A Sunny Place for Shady People is Enriquez’s third collection of short horror stories, and while none of the stories in this book directly relate to each other, they all (bar one set in Los Angeles) take place in Argentina post 2020. These are, almost across the board, ghost stories, with Argentina their haunted house. Each story is a character piece in which Enriquez paints a rich portrait of her (mostly female) protagonists, and in doing so, weaves a tapestry of everyday people doing their best to survive in a country beset with governmental corruption, institutionalised neglect, and in the aftermath of a pandemic that made everything worse. Her prose (translated beautifully by Megan McDowell, who also translates for the fascinating Samanta Schweblin) is rich and emotional, and incredibly effective at conveying information without bogging the reader down. By the time each story ends it feels like you’ve spent time with someone real, in someplace real, and the regret at moving on from them is only relieved by a lifting of dense foreboding. I read this collection straight through, and the breaks between stories are like coming up for air before plunging back down into a too-warm, too-reedy lagoon.
But for all their sense of dread, these horror stories aren’t, for the most part, particularly frightening. Enriquez doesn’t hasten to or linger over the grotesque. Her focus seems to be on the human element, on connection, on emotion, on grief. All are largely left open-ended, leaving you with questions, but also the tools to answer some of them. She’s a wonderfully pensive writer, a masterful character artist, and now I have to go and buy her giant bloody novel to see what she does with a long form narrative. Because, my god, is she brilliant with just a few pages.

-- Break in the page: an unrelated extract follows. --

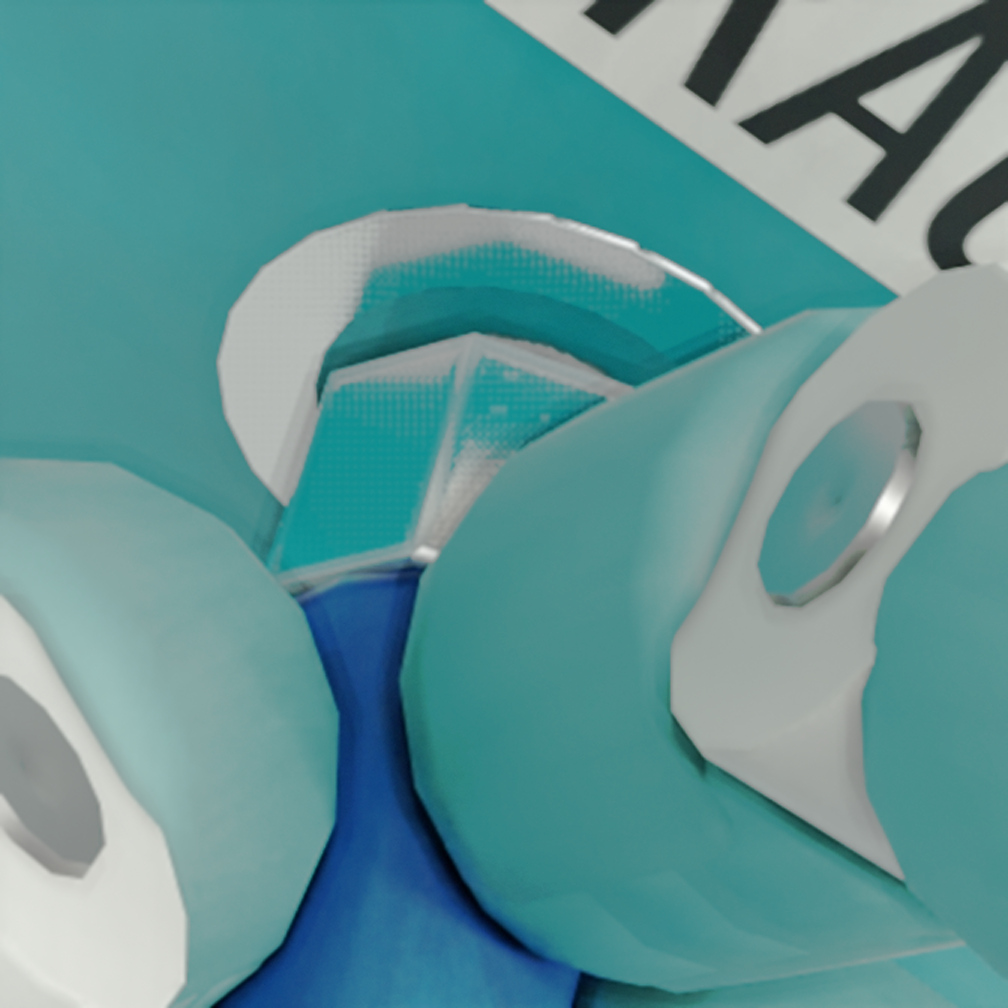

CONTENT WARNINGS (taken from The Storygraph):
James: Slavery, Racism, Racial slurs, Rape, Violence, Murder, War, Child abuse, Fire/Fire injury
A Sunny Place for Shady People: Body horror, Death, Blood, Rape, Death of parent, Suicide, Forced institutionalisation, Animal death, Cancer
Please note: these books were written with adult readers in mind.
Not including the liberal yet undocumented number of books begun and abandoned for the following reasons: not being in the mood for said book, throwing said book down in frustration over a plot development, getting violently annoyed by the characters of said book, hating the writing style of said book, and/or forgetting that said book exists or that I ever started reading it.

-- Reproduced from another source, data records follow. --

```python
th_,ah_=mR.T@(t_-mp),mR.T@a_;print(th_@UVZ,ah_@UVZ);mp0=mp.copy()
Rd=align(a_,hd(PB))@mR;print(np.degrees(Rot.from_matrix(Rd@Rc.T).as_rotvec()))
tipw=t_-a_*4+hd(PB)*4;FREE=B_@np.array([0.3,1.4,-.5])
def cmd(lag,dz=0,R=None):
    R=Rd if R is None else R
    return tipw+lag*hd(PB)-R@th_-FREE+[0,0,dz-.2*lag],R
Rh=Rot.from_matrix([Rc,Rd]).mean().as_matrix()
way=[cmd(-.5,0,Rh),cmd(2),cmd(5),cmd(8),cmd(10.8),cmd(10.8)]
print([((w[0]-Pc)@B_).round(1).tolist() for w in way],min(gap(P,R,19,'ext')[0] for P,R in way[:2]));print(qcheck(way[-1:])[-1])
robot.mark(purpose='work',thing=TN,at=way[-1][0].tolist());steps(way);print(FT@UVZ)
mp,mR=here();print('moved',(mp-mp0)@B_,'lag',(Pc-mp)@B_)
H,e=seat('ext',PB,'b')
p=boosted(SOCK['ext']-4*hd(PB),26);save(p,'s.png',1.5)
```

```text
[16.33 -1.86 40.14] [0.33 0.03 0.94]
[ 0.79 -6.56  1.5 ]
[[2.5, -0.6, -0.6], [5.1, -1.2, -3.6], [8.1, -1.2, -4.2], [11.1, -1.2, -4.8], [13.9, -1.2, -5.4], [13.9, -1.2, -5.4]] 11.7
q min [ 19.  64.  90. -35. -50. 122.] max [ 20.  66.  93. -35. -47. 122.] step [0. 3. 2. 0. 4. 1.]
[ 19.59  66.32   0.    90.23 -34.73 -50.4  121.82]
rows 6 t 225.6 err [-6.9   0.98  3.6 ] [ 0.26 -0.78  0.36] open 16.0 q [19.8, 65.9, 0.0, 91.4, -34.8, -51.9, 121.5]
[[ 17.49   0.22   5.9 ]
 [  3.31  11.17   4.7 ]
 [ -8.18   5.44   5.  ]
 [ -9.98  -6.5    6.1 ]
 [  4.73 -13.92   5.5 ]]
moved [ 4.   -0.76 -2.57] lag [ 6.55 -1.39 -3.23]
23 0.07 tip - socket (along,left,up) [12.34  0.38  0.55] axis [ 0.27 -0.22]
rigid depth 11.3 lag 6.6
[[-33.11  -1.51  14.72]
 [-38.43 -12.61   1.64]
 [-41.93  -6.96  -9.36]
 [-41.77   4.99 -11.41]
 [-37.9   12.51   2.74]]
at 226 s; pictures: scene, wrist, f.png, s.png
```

This book and this review is speaking specifically to Black, or African American men, but as a white Australian it would feel remiss not to point out that this shitty justification has been peddled by white (and other) colonisers against many Black and Indigenous (or, in Australia’s case, Bla(c)k Indigenous) bodies across the globe.
My partner very politely asked me to stop leaving this book on the kitchen table because the cover gave him the jibblies. Oh, that the same could be said of every horror book.